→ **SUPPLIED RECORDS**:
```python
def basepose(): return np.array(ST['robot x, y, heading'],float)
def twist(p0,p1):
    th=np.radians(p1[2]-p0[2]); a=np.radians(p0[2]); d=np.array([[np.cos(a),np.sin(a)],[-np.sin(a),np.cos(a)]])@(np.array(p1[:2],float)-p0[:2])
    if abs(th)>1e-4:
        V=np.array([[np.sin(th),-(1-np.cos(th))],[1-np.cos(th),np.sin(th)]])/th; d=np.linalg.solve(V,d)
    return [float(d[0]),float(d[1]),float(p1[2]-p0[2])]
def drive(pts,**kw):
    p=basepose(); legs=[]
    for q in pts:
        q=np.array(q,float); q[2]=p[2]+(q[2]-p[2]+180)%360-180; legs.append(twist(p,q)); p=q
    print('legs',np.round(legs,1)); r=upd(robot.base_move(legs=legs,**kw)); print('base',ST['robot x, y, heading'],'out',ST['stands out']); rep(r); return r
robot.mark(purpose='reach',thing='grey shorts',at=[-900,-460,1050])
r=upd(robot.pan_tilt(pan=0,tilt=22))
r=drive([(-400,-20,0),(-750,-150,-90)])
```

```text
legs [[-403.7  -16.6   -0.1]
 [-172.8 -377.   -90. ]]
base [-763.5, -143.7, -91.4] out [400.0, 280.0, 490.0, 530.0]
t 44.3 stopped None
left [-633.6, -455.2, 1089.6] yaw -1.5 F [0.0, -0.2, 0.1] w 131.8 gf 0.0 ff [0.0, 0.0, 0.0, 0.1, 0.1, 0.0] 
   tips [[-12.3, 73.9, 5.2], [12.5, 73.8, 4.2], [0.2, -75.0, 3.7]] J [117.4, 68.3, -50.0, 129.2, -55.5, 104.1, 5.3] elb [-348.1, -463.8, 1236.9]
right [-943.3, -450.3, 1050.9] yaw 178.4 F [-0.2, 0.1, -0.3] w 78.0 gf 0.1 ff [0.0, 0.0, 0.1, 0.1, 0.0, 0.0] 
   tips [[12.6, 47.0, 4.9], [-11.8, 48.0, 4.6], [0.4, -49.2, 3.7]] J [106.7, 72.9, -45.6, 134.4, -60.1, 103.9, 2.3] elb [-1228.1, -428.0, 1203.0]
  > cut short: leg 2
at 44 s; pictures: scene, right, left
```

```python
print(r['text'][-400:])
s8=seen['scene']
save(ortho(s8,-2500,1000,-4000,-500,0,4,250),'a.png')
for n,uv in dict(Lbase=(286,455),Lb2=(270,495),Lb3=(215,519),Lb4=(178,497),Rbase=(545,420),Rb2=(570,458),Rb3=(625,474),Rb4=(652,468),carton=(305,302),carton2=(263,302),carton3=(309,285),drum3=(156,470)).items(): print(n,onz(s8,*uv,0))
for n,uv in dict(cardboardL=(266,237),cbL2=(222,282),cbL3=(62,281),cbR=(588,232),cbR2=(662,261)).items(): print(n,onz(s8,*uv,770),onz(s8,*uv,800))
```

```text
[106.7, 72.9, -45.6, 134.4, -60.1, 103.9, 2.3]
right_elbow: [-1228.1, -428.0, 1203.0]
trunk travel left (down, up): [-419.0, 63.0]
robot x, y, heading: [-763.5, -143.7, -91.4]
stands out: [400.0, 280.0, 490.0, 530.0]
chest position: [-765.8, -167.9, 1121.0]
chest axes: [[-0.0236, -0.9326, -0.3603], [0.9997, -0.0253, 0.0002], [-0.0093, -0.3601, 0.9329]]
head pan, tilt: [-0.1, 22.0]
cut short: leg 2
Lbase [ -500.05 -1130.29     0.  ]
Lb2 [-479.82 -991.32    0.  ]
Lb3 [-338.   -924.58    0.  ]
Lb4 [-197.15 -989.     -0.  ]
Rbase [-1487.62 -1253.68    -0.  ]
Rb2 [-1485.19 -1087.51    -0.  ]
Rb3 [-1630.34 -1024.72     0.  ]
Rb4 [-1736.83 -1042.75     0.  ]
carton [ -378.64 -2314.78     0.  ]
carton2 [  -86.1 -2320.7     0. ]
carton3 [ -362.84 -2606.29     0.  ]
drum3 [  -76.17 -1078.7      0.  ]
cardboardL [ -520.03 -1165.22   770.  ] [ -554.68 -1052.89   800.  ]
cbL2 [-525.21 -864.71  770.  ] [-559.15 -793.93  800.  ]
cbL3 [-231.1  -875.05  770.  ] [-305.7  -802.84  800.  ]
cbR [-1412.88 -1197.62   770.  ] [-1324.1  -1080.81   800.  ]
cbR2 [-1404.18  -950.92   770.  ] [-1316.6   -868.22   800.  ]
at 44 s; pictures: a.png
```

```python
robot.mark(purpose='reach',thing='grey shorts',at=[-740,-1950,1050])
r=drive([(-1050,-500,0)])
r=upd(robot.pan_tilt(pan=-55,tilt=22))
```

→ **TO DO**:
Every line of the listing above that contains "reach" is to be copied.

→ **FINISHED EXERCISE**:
robot.mark(purpose='reach',thing='grey shorts',at=[-900,-460,1050])
robot.mark(purpose='reach',thing='grey shorts',at=[-740,-1950,1050])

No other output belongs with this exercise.